Menurut Agung Triono, di Dumoga Timur, kecamatan dua suaka maleo, area hutan konservasi TNBNW langsung berbatasan dengan area penggunaan lain (APL) masyarakat, seperti perkebunan dan tambang. Akibatnya, kerap ada perambahan.
”Tugas pokok dan fungsi kami sebenarnya konservasi. Namun, karena cakupan area luas sekali, kami tidak bisa sendirian. Pelibatan masyarakat dengan mengubah merambah hutan ke kegiatan ekonomi lain. Salah satunya mengembangkan ekowisata,” katanya. Upaya konservasi maleo dan habitatnya diyakini berhasil jika masyarakat paham. Warga desa dilatih menjadi pemandu dan pengelola wisata.

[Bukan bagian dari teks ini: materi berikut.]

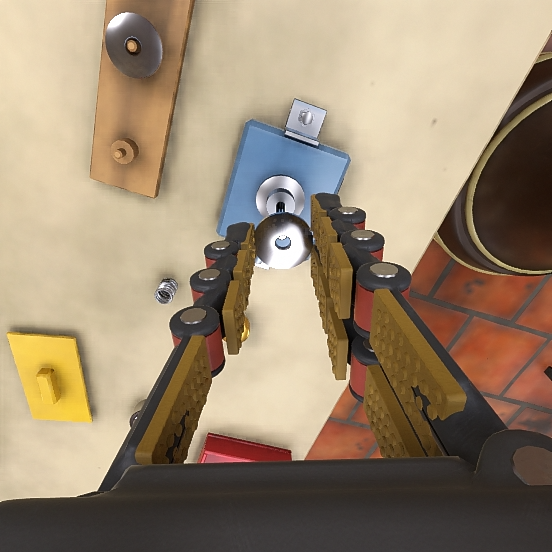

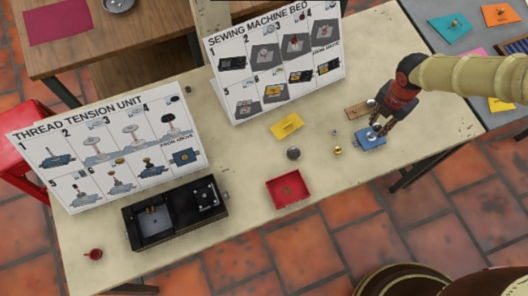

Dengan begitu, alam memberi manfaat ekonomi bagi warga. ”Tujuan besar kami menjadikan masyarakat pengelola wisata keberadaan maleo. Karena itu, mereka harus juga menjadi subyek konservasi, harus dilibatkan dalam perencanaan dan eksekusinya,” ujar Agung.
Hingga akhir 2018, 13 desa di sekitar TNBNW dibina mengembangkan ekowisata. Ekosistem wisata dibentuk, mulai dari pemandu, kelompok kuliner, homestay, hingga oleh-oleh. Menurut Agung, lembaga seperti dinas pariwisata serta dinas koperasi dan UMKM perlu berkolaborasi mengembangkan apa yang dimulai TNBNW.
”Tantangannya perbedaan perspektif pariwisata. Kami ingin jadi ecotourism, tetapi perspektif pemerintah mass tourism. Maleo memang jadi daya tarik, tetapi daya tahan alam perlu dijaga. Jangan sampai seperti terumbu karang di Taman Laut Bunaken (Manado) yang rusak karena kunjungan berlebihan,” kata Agung.
Maleo tidak hanya unik, tetapi juga kisah satwa endemik Sulawesi. Jika pemerintah serius, kesejahteraan masyarakat pun terungkit.